Agricultural injuries are increasing in South Korea according to its workforce's reduced size and increased age. Available data are insufficient to exactly understand present situation. This study evaluated the patterns and characteristics of agricultural injury and assessed the injury rates.

Methods

We analyzed the entry and compensation data compiled in 2005 by the Safety Aid System of Farm Workers, South Korea's government insurance for agricultural injury. We examined the general characteristics, rates, and mortality of agricultural injury.

Results

There were 11,931 compensated events, including 219 compensated deaths. Farm injuries occurred most frequently in October, and most injuries were unintentional. The incidence and fatality rates were 16.67 per 1,000 person-years and 30.59 per 100,000 person-years, respectively. Most number of agricultural injuries occurred in October.

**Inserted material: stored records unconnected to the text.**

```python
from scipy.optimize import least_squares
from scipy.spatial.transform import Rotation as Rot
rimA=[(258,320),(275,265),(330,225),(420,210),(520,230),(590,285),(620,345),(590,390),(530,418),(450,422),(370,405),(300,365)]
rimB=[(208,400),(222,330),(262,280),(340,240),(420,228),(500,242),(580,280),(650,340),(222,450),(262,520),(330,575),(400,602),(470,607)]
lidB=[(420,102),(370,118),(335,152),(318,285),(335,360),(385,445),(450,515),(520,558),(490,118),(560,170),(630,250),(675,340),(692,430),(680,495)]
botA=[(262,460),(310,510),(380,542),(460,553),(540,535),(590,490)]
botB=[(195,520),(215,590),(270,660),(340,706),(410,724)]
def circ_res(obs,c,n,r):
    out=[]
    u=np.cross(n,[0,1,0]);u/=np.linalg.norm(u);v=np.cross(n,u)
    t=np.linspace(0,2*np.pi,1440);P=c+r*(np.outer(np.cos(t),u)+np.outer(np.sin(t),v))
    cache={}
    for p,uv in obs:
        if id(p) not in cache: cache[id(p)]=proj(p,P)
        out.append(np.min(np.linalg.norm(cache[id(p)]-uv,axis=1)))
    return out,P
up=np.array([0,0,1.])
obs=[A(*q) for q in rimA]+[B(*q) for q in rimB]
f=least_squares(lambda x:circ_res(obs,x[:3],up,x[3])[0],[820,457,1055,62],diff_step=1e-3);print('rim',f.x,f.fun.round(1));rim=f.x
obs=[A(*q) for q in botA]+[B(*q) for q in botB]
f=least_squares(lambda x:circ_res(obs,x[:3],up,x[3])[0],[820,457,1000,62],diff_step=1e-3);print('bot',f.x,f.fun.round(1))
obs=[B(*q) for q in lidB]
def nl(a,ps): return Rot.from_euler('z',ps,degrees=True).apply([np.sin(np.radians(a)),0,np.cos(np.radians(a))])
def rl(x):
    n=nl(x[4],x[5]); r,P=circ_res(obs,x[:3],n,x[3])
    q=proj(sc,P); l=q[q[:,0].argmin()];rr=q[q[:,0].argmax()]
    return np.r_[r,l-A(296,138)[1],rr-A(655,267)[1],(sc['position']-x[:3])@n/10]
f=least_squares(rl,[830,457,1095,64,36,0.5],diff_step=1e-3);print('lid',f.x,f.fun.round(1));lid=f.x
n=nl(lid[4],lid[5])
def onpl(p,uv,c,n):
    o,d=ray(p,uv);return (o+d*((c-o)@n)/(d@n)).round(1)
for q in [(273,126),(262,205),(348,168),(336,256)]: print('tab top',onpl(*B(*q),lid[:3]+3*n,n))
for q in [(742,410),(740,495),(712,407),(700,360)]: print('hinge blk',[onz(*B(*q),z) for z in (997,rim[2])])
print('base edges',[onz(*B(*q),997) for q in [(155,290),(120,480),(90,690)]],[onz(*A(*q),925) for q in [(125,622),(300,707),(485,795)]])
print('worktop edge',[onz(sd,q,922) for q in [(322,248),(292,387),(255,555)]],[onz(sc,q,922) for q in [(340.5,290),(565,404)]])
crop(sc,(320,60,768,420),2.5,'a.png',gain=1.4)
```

The most common cause of deaths was accidents caused by machinery use (35.64%) for males and other transport accidents (23.53%) for females, while the most common cause of injuries for females was falls (45.39%). Incidence and mortality rate of agricultural injuries were higher in elders.

Conclusions

Although injury rates may have been underestimated owing to data limitations, we are confident that South Korea's rate is higher than those seen in other countries or occupations. Am. J. Ind. Med. 55:76–83, 2012. © 2011 Wiley Periodicals, Inc.